As usual I spent a good part of the morning online, reading the Sunday editions of the Dallas, Houston and Austin papers with particular attention given to the Opinion sections of each and the letters to the respective editors.

What goes around comes around. It's a cliche, but its truth is established in the letters written by Texans who are apparently becoming peevish these days about their new president and his agenda.

The same qualities that made G.W. Bush adorable to Republicans drove Democrats crazy. His very election was the kind of fluke the nation only experiences once per century, but those of us who grumbled that W wasn't a legitimate president were told to "get over it." After 9/11, we were warned that if we didn't get behind W and his agenda, we were supporting the terrorists. The media regurgitated White House press releases as if they were actually news, and served as flag-waving cheerleaders for the invasion of Iraq. While all this shit was going on, people like me despised W a little more each passing day. When he won the 2004 election, we threw up our hands and wondered how 51 percent of the voters could be deluded enough to give him another four years to ruin everything we loved about America.
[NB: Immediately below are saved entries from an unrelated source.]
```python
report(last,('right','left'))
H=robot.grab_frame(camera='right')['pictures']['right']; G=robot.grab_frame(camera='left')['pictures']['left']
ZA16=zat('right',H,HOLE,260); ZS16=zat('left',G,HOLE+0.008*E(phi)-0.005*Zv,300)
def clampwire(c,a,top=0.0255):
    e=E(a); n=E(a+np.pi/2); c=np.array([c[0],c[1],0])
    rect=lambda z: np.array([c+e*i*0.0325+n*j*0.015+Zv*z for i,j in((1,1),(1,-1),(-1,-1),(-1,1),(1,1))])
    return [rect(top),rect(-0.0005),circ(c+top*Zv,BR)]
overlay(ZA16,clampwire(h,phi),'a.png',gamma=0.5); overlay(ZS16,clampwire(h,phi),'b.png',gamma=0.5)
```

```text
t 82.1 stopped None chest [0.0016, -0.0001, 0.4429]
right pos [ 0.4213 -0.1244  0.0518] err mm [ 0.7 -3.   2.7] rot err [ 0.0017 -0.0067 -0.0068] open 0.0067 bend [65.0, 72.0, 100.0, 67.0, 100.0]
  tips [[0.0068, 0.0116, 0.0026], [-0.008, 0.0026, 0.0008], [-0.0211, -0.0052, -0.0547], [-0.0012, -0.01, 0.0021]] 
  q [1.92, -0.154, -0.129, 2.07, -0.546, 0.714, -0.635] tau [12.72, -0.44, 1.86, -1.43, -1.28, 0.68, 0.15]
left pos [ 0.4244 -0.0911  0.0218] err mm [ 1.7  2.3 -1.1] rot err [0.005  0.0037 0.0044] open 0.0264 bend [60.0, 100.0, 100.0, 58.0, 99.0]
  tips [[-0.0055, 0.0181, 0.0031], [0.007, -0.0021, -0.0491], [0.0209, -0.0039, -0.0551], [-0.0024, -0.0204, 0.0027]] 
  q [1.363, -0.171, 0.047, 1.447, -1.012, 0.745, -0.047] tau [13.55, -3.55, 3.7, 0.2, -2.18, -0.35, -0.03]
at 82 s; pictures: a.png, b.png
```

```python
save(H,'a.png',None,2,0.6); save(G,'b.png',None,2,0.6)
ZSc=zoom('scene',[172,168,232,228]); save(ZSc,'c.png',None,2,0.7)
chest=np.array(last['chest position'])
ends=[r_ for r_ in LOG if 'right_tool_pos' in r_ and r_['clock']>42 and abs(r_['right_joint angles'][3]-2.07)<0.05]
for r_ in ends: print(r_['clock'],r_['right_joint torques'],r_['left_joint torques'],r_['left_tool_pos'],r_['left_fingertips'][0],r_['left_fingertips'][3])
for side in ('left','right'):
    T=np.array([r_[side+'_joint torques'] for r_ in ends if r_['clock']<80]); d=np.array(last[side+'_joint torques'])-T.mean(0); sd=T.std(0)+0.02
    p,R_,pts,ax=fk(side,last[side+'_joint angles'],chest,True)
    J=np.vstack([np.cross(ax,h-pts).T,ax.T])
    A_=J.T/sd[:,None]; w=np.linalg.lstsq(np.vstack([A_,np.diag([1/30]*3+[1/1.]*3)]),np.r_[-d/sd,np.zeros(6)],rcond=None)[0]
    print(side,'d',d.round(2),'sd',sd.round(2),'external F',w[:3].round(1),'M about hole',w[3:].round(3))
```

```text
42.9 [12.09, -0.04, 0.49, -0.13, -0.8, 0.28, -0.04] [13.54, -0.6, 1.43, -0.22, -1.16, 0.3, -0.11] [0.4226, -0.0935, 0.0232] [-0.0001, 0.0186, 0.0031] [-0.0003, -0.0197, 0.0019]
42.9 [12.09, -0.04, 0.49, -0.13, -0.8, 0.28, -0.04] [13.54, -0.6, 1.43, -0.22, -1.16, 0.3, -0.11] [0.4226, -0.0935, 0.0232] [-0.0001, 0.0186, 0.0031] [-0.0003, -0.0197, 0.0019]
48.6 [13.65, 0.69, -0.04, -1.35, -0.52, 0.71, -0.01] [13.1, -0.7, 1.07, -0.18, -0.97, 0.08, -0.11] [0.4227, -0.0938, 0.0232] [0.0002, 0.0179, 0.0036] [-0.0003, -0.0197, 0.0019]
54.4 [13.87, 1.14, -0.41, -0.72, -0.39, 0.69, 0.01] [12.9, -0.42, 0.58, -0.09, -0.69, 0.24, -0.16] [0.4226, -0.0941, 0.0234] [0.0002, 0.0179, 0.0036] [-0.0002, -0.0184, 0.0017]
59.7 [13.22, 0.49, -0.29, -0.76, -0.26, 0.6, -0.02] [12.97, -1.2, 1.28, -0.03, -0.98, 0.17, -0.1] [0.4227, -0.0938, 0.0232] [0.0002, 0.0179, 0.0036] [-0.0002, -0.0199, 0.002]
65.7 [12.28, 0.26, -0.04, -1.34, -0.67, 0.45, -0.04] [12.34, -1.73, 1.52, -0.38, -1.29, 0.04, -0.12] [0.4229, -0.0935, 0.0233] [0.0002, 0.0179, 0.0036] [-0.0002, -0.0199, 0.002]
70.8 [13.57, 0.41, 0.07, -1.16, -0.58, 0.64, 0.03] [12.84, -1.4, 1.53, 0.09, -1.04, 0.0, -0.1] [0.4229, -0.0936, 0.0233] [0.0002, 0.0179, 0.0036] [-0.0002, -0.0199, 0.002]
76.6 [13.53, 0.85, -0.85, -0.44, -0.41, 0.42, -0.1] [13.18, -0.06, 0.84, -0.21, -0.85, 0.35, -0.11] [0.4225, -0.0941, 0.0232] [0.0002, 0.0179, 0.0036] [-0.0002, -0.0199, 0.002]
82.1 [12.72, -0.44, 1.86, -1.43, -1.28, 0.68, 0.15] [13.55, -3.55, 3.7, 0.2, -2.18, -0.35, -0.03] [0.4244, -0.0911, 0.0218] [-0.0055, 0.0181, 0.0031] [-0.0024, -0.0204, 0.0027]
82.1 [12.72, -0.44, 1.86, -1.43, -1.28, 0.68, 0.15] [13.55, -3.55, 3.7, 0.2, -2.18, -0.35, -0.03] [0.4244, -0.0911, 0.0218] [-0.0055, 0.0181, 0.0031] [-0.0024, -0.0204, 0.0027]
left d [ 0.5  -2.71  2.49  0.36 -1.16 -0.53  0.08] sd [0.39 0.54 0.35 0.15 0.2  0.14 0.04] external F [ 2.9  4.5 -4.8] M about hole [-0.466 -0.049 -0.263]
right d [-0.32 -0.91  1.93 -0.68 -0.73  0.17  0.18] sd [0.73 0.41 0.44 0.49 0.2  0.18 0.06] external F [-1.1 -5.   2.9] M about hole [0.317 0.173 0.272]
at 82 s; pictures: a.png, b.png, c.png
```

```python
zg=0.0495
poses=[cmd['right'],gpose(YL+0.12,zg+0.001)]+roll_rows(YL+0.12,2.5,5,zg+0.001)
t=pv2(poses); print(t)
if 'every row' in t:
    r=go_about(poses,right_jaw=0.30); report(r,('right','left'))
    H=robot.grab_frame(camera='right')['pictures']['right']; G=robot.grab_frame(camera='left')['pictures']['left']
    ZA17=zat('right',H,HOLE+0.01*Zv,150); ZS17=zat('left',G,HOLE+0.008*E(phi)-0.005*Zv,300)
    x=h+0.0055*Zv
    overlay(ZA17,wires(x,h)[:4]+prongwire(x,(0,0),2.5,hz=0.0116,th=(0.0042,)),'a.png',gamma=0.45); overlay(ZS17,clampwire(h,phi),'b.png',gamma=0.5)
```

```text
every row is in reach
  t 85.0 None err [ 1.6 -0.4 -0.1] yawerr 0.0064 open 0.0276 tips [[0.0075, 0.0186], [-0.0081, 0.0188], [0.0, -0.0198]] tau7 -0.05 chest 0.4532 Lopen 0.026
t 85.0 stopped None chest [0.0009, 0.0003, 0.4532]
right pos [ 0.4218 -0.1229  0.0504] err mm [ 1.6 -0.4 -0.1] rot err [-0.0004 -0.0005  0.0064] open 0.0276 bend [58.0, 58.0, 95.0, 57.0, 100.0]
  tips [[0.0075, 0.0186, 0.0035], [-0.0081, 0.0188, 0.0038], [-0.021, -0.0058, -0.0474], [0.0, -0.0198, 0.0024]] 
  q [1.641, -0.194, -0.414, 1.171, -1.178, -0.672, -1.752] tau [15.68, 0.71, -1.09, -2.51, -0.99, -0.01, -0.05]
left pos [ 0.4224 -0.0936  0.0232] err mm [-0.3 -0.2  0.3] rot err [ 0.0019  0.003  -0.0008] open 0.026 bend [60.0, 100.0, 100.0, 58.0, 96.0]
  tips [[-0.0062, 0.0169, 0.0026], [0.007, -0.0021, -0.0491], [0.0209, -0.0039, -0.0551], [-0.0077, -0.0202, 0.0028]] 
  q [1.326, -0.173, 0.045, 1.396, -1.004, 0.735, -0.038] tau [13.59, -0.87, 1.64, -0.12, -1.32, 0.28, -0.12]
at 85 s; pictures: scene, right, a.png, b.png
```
Making matters worse, the Republicans held majorities in the House and Senate and were willing to rubber-stamp virtually every half-assed idea W came up with. Congressional Dems were essentially told, "Sit down and shut up... we'll send for you if we need you."

The same qualities that make Barack Obama adorable to Democrats are driving Republicans crazy -- all the perceived horrors that Democrats experienced from 01/2001 until this week are now facing Republicans and they aren't taking it well. Their complaints are remarkably similar; only the names have changed:

Obama's election was a fluke, helped along by an unexpected economic downturn. The media are cheerleading instead of reporting. Obama's agenda, enacted by Democratic majorities in Congress, will destroy the country.

It's a safe bet the same Republicans bitching about Obama today will hate him as much or more on his final day in office, and as soon as anything goes wrong will be all over the place pointing and yelling "I told you so." I know because I've been there, done that.

The life lesson in all this is that the next election is never more than four years away, so don't get too smug and arrogant because circumstances will flip sooner than you expect.